The Charity Of Night
A DECADE OR so back, Cockburn was scheduled to record a jazz album for the German ECM label. It never panned out, but here he employs previous ECM vibist Gary Burton and sometimes-jazzer bassist Rob Wasserman. Still, it's no bebop disc, that's for sure, remaining rife with the usual Cockburnisms: international folk music rhythms, worldly wise travel memories ("I woke up thinking about Turkish drummers," he sings at the start of "Get Up Jonah"), lengthy political diatribes and jaw-dropping electric-guitar solos. But the instrumental "Mistress Of Storms" offers some idea of how hot the jazz disc could have been. Damn him, the guy can do almost too much. Cockburn's career may suffer from his being too humanitarian--a marketing disaster akin to a woman rejecting a guy for being too nice. If anyone could make even Jackson Browne look like a selfish prick, it'd be St. Bruce. In fact, he's pretty much created a genre for himself that could be defined as pious-but-accessible guerrilla-folk music; to date the best extension of what the rabid but romantic folkster Phil Ochs laid out in the '60s before he killed himself. Maybe wrestling with the love/hate, personal/political dichotomy is why he killed himself.

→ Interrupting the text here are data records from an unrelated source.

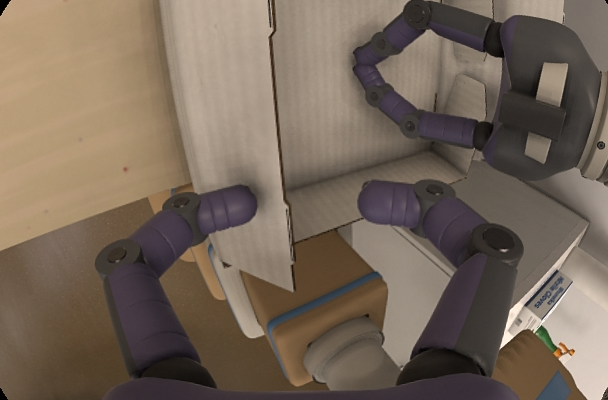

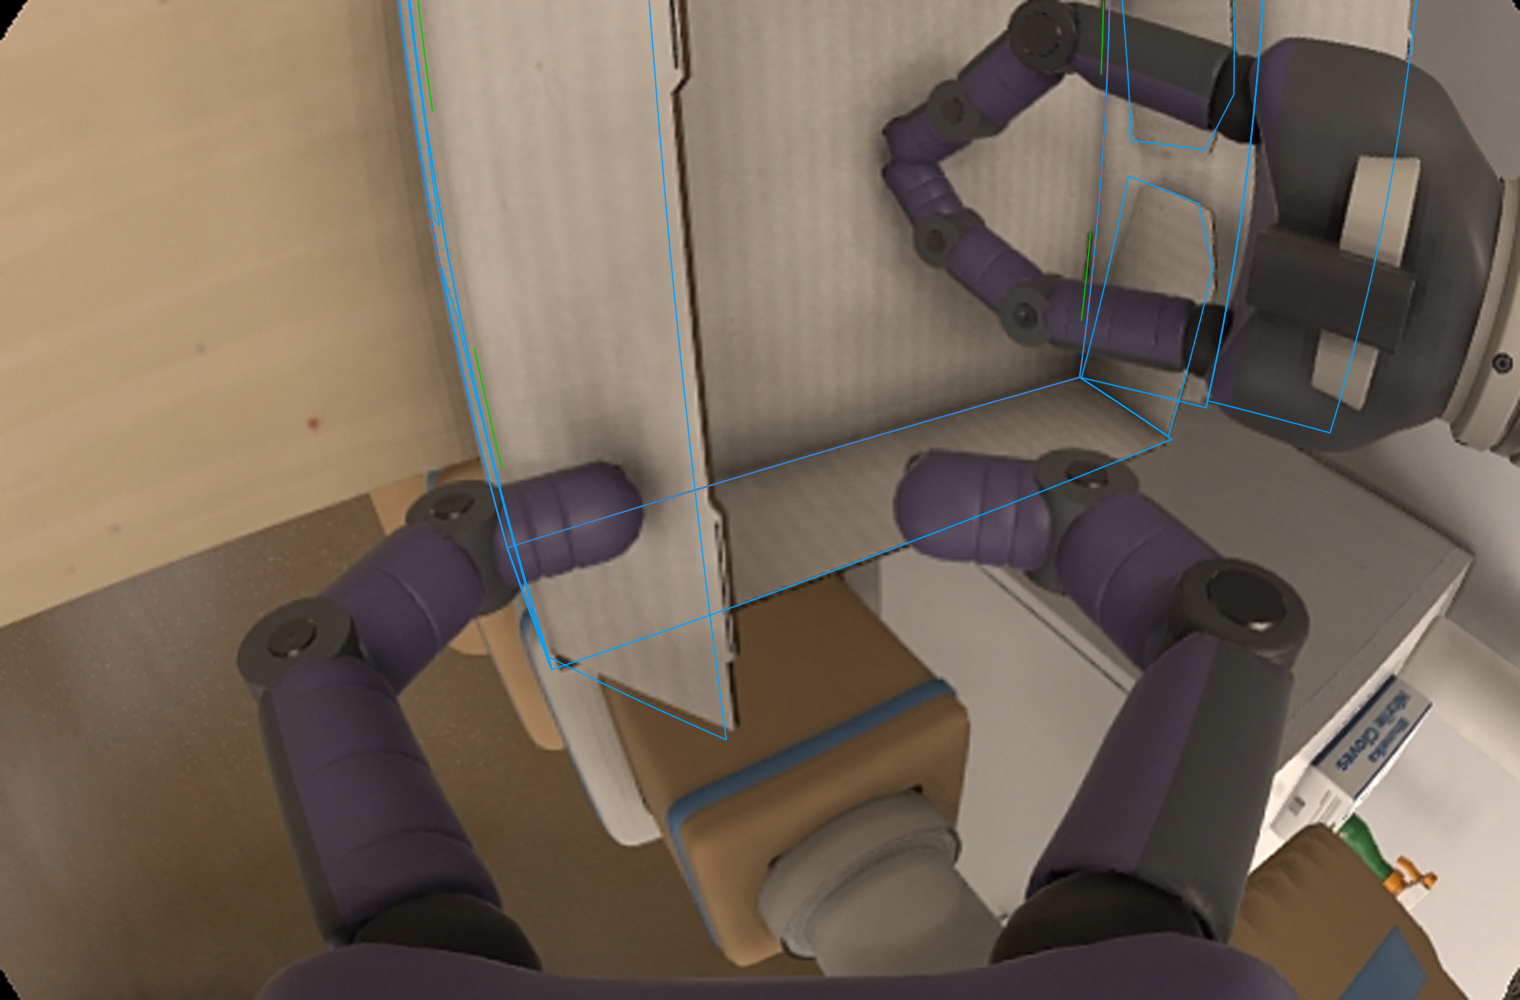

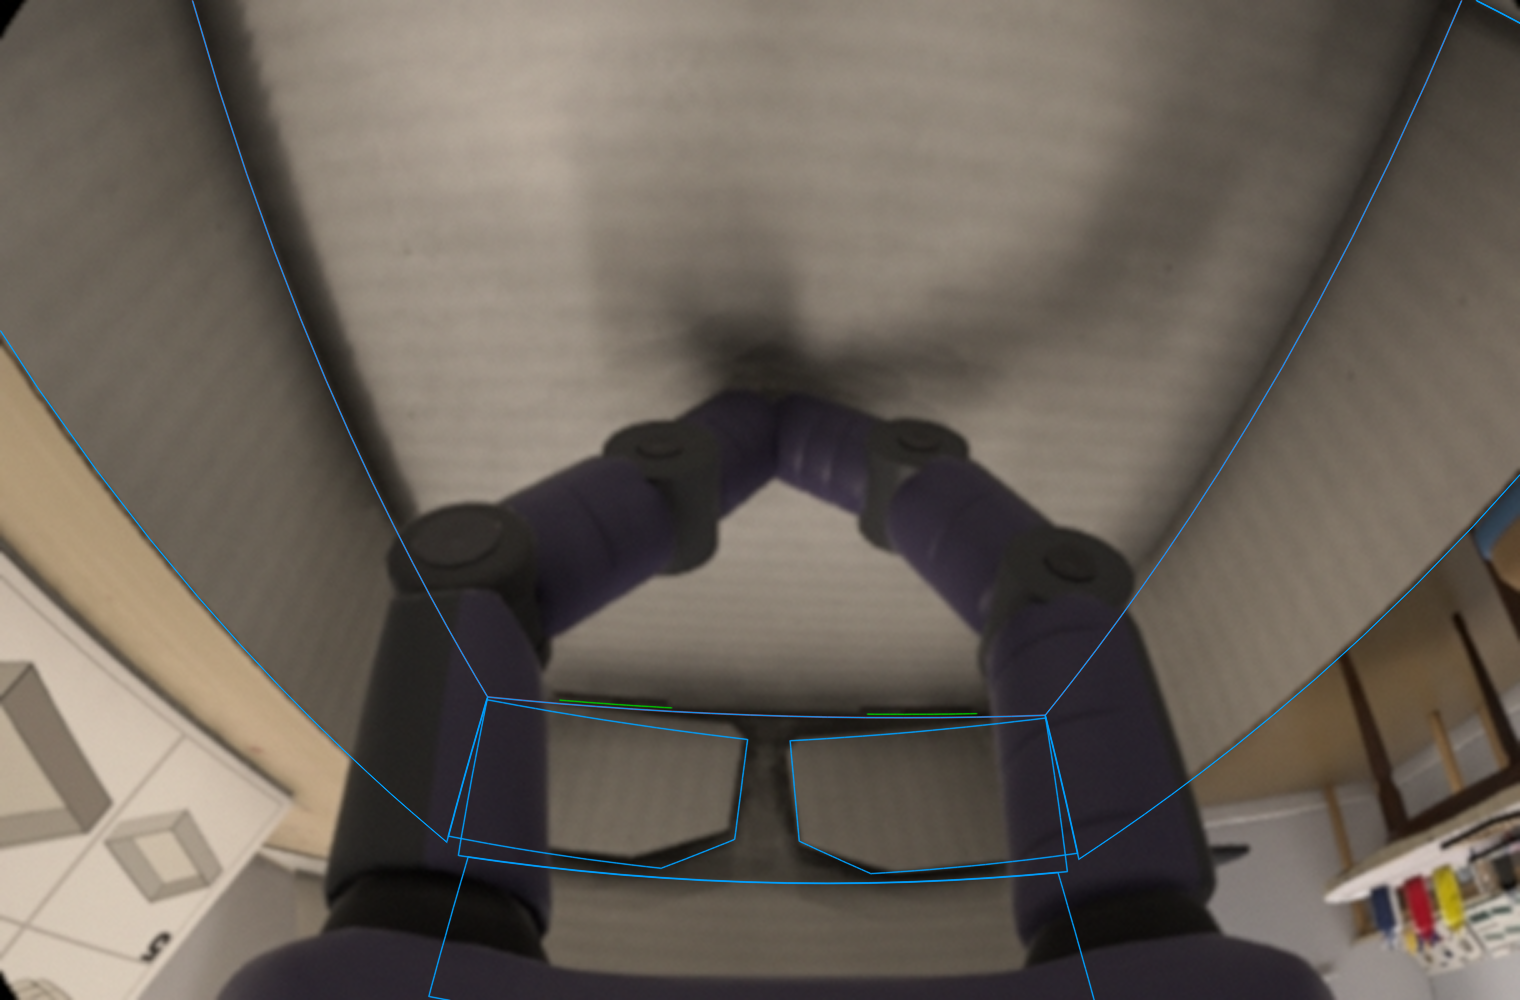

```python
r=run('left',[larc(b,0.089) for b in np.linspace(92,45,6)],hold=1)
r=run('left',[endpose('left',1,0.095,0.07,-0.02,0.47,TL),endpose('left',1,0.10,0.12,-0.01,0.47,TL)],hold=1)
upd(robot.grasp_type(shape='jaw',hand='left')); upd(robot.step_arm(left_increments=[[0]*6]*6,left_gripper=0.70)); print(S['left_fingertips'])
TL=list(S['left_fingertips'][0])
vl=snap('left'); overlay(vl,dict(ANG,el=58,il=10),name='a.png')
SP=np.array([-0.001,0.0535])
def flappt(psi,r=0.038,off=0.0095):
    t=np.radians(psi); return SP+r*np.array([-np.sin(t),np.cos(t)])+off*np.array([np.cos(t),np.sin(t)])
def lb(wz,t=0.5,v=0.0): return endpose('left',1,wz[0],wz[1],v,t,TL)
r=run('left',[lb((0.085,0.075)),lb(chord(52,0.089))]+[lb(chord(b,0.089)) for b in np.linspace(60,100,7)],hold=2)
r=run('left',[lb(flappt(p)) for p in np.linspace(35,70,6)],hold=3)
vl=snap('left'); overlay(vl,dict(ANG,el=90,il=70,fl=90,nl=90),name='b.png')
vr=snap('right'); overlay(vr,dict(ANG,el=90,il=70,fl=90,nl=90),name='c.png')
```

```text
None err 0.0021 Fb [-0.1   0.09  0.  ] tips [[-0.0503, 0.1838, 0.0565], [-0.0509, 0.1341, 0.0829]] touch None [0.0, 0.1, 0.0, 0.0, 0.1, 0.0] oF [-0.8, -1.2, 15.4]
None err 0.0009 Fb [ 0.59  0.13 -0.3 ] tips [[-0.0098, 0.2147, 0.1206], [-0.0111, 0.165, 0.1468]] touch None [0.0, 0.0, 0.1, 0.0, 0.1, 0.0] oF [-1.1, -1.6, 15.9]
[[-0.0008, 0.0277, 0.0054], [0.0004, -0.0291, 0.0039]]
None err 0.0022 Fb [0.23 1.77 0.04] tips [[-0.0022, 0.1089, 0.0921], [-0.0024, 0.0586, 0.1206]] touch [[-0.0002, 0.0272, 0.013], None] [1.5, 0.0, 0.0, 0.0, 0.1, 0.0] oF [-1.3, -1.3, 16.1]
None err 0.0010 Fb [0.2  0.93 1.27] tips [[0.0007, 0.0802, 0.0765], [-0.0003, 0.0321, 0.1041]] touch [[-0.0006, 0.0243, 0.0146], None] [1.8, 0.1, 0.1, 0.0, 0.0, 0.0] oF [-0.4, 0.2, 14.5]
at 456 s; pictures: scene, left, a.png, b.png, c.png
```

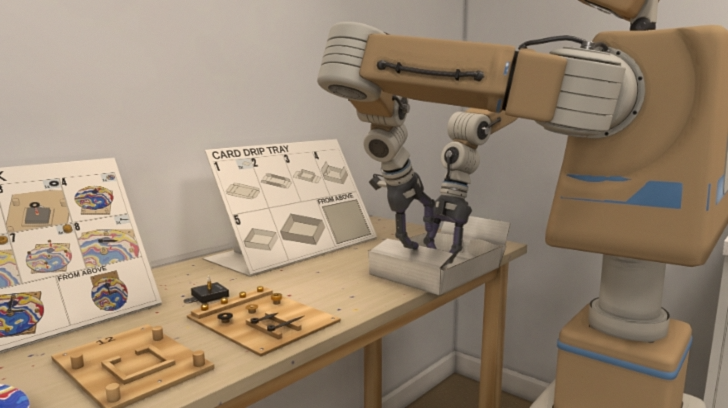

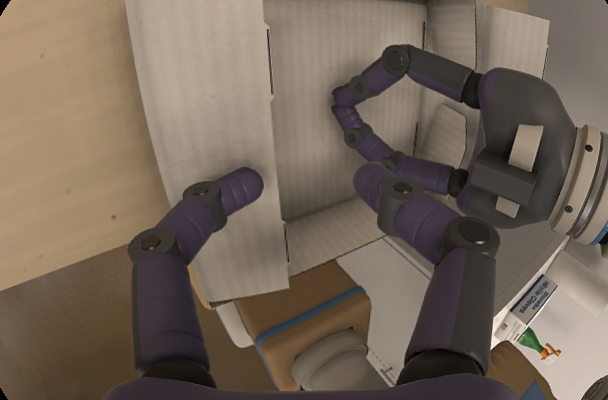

If so, let's collectively keep Cockburn away from sharp objects.
The Long Way Around
TOM RUSSELL IS well known in folk and progressive-country quarters for intelligent and lyrical tunes that, for no good reason, have never broken the charts. Joined here by the likes of Jimmie Dale Gilmore, Iris DeMent, Nanci Griffith, Katy Moffatt and Dave Alvin, all of whom have covered his songs at one time or another, Russell offers a retrospective of border ballads like "Gallo del Cielo" and "Mineral Wells," political commentaries like "The Eyes of Roberto Duran" and "Manzanar," and gently mournful love songs like "Outbound Plane" and "Spanish Burgundy." If you're not familiar with his work, this disc is as good a place as any to start. It contains an unexpected bonus to boot: a liner-notes photograph from the early '80s of Russell standing alongside Andy Warhol and George Jones, a weird pop culture triad indeed.
TEXTURIZING COOL AND cooler riffs inside three-minute pop gems, Sterling UK manage to shine through the tarnish of their own decaying two-guitar attack. Falling somewhere between the calculated cool of Swervedriver and the dirty glam-gone-wrong of Plexi, this quartet's debut stays punchy and effective with shorter tracks, avoiding the worst pitfall of half of their American contemporaries. As Blur recently shed their pale-skinned and foppish hull to show a hardcore punk blossom, so Sterling UK swirl a freshly English pop sensibility through grungy, Ron Asheton-influenced guitar sounds. "Three Hand Man," vaguely Stones-y is a devilish seduction set to a dirty, Manchester beat. "Crawl Mary" slithers on a drooping bassline and lightly strewn but greasy guitars--all falling apart until somehow they manage to unite for a thrilling chorus. Sleazing admirably at mid-tempo sludgery, Roger Packham sings like Richard Butler of the Psychedelic Furs many, many cartons of smokes ago. Like most bands worth their weight in plastic, the Sterling lads obviously spend a great deal of time on the sound of the guitars without losing sight of valuable hooks. Sterling UK, like a number of interesting English sprouts recently, have pushed their budding heads up through the composted remains of American grunge. This is its metallic blossom.